ECLI:NL:RBSGR:1999:AA5636
Rechtbank 's-Gravenhage
- Eerste aanleg - enkelvoudig
- H. Ollermann
- Rechtspraak.nl
Toelating als vluchteling en humanitaire redenen in het bestuursrecht
In deze zaak gaat het om de aanvraag van eiser, A, die in Nederland verblijft en de Srilankaanse nationaliteit heeft. Eiser heeft meerdere keren een aanvraag ingediend voor een vergunning tot verblijf en toelating als vluchteling, maar deze zijn door de Staatssecretaris van Justitie afgewezen.
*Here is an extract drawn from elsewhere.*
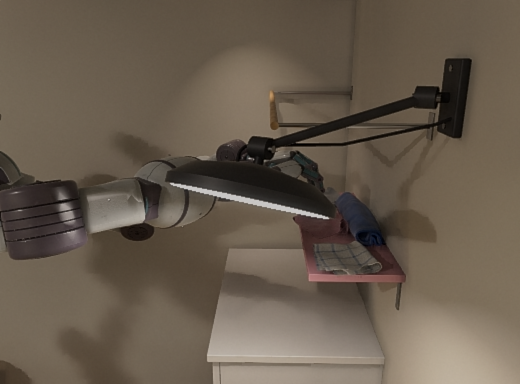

Eiser heeft in beroep gesteld dat hij behoort tot risicogroepen in Sri Lanka en dat hij bij terugkeer ernstig gevaar loopt voor vervolging en mensenrechtenschendingen. De rechtbank heeft vastgesteld dat de eerdere afwijzingen niet op de juiste wijze zijn behandeld, omdat verweerder geen inhoudelijk oordeel heeft gegeven over de merites van het tweede asielverzoek. De rechtbank oordeelt dat de niet-ontvankelijk verklaring van de aanvraag niet terecht was en dat verweerder de nieuwe feiten en omstandigheden niet in overweging heeft genomen. De rechtbank vernietigt het bestreden besluit en verplicht verweerder om een nieuw besluit te nemen op het bezwaarschrift van eiser. Tevens wordt verweerder veroordeeld in de proceskosten van eiser.